長谷川委員は、これからの社会における「デザイン」と「アート」教育については、社会における「デザイン」「アート」の理解を深めて「デザイン」「アート」を学ぶ環境づくりが必要であること、「デザイン」と「アート」す教育については中等教育機関での「探究型学習」との接続が期待されること、社会における美術大学の役割 、初等・中等教育における図工・美術の教育の役割についての再考が大切であること、リカレント教育における「デザイン」「アート」教育が有用であり、そのための「デザイン」「アート」の教育者育成 が必要であることなどを提起されました。

次に山内祐平(東京大学情報学環学環長・学際情報学府学府長)委員に「生涯学習におけるオンライン教育」について報告していただきました。

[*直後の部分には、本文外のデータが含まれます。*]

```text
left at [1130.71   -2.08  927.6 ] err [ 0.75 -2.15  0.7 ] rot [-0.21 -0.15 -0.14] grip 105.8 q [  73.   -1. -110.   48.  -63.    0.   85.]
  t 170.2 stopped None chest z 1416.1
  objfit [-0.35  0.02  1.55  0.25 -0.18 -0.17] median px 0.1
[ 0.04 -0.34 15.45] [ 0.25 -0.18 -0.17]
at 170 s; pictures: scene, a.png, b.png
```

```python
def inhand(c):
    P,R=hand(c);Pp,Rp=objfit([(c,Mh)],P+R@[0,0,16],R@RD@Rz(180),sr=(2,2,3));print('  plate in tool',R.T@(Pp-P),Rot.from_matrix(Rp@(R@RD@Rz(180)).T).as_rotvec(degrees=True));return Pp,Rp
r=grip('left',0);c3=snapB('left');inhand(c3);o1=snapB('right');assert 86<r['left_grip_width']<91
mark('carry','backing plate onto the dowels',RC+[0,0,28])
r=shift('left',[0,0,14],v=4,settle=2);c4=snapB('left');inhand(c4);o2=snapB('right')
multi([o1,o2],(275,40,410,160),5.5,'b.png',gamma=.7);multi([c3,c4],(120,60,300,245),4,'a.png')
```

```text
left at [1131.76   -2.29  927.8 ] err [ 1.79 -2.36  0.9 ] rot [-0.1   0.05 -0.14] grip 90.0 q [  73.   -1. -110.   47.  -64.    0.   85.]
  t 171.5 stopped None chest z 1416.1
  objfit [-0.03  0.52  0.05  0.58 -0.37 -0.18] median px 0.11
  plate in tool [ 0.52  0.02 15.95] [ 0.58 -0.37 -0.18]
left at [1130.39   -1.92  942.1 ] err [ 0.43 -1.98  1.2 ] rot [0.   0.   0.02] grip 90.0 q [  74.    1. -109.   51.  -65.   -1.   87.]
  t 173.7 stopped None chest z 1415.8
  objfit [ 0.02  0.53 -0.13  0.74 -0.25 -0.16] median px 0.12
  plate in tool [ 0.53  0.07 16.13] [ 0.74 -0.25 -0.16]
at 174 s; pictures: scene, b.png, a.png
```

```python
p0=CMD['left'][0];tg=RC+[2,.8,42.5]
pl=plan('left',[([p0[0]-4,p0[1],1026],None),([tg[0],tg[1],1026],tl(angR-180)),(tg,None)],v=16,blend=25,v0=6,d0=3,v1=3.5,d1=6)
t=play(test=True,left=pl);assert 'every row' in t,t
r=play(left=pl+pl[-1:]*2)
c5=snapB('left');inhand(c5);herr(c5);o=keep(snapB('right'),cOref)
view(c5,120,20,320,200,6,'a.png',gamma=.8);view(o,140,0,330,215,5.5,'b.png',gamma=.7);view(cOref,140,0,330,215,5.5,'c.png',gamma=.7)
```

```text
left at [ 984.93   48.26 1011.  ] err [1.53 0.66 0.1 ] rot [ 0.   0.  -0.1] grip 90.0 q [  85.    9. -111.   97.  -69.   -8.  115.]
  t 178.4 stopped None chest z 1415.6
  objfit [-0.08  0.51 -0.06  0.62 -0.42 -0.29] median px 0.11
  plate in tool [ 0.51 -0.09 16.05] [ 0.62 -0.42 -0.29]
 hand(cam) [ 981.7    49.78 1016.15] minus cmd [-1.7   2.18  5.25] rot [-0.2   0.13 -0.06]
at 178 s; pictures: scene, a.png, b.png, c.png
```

山内委員は、「MOOC(Massive Open Online Course /大規模公開オンライン講座)という大学や企業・生涯学習機関がオンラインの講座を無償で受講できる仕組みについて、その運営に関わっていらっしゃる立場からの実証的な視点から報告してくださいました。

「MOOC」は履修は無料ですが、履修証明証は有料(1コース数千円程度)であり、それが運営に充てられています。
山内委員は、受講状況や反転学習の実施等による学習効果の検証をもとに、まとめとして、

• オンライン学習は人生100年時代に必要な 多様な知識を学ぶ機会を提供できる。
• 対面の協調学習と組み合わせることで、 より高度な能力獲得につなげることができる。

という2点を提示しました。

お二人の報告を受けた意見交換では、学校教育においてGIGAスクール構想が推進される現代社会にあって、生涯学習・社会教育の場においても、最適なデジタル化が有用であること、その際、個人的な知識の習得に果たす機能と、地域課題の解決に向けた機能とは分けて考えていく必要が提起されました。
また、オンラインでの学習と、対面による協働型学習の組み合わせのメリットも確認されました。
特に、デザイン教育の大学院でも多世代多職種の学生の学びがあるとともに、「MOOC」の対面の反転学習では小学生から高齢者までの多世代多職種の参加と協働型学習があり、生涯学習・社会教育の場での応用の可能性が期待されます。

2つの報告を受けた意見交換の後、「今期の生涯学習分科会の議論の方向性について 清原・牧野メモ 20211221」が、牧野篤副分科会長から説明され、委員間で共有されました。
特に、
「今後の政策提言に結び付くような議論へ」として

○社会基盤形成・総合行政としての社会教育・生涯学習
○地域コミュニティの基盤としての社会教育施設等の機能の強化
○デジタル社会において社会的包摂を実現するために求められる生涯学習・社会教育の振興方策等

についてなどを共有して、今後の審議について、この資料をもとにして深めていくことが確認されました。